Courtesy of Fireworks Pictures

Ryan Gosling stars in 2001’s “The Believer” as Daniel Balint who, after rebelling against his ultraconservative Jewish upbringing, becomes a neo-Nazi in contemporary New York City. The character is based on the 1960s real-life member of the American Nazi Party Dan Burros. Balint joins a fascist movement and quickly rises through the ranks as his skills as an orator and his natural charisma became immediately apparent. Brilliant but beset by self-hatred and self-loathing, Balint has flashbacks to his early childhood that show him in Yeshiva school, arguing to his fellow middle school classmates that God is a bully who only asked Abraham to kill his son because he’s a jealous king obsessed with having total authoritarian control over his subjects. Burros’ militant atheism leads him down a path of fascism and Nazism.    

 

Burros, motivated by hatred towards his own Jewish heritage, shot himself in 1965 when a New York Times reporter wrote an article about his Jewish background. The reporter had intended the article to be a way out for Dan Burros, as public statements made in the past to the press had indicated how trapped Burros felt in the racist movement.

Believer,

The film asks a hard question: are all people deserving of a path back to redemption? Dan Burros struggles as he attempts to find his way back to Judaism.
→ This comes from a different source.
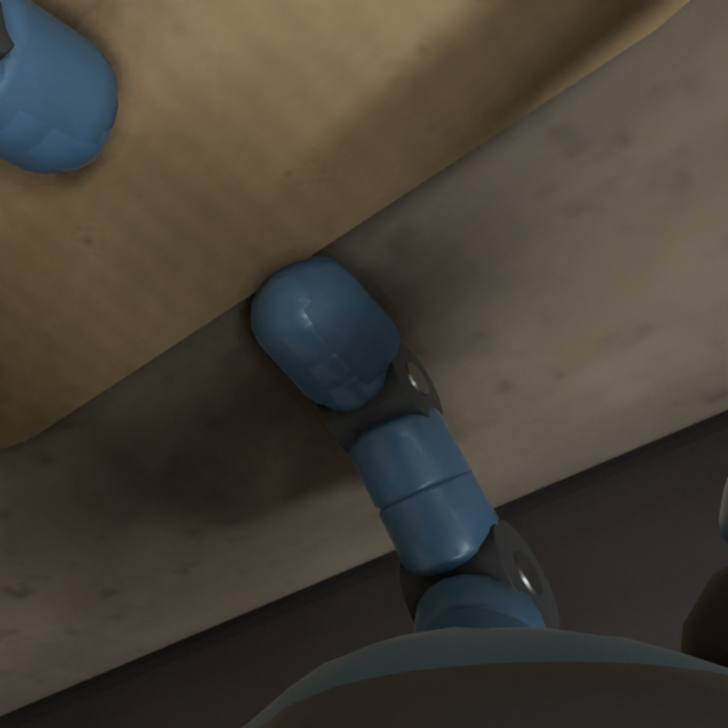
Caught in the crosshairs of his two conflicting ideologies he performs “sieg heils” while reciting Hebrew prayers. He and his skinhead followers vandalize a synagogue, but he stops them from destroying a Torah scroll and a Tallit Katan explaining to them that it would be disrespectful to Judaism to do so; instead, he decides to take both home with him. As he continues to attend his fascist meetings, he wears the Tallit Katan underneath his clothing. He reconnects with old friends from Yeshiva, who all know about his Nazism, and they question him as to whether he would really want to kill his own people. This film, despite its controversial premise, is not an advocation that we should forgive or forget the racist things people say or do. Rather, it is a lesson that all people should keep an open dialogue even when the other side says something or does something that offends us to our very core. All people have the ability to change and evolve, to be better than the day they were before. The day that we stop believing that is the day we fully give ourselves over to violence as the only methodology. 

 

It is easy to say that forgiveness is a philosophy based on moral grounds but it’s also important to consider the strategic value of forgiveness. Turning the other cheek can be a valuable asset to defeating your enemies. In one of the final scenes of the film Ryan Gosling, having reimmersed himself into Judaism, makes a speech to a room full of wealthy fascist donors, pleading with them that the only true way to defeat one’s enemies is to love them and integrate them into society. Only when you love your enemy have you truly defeated him.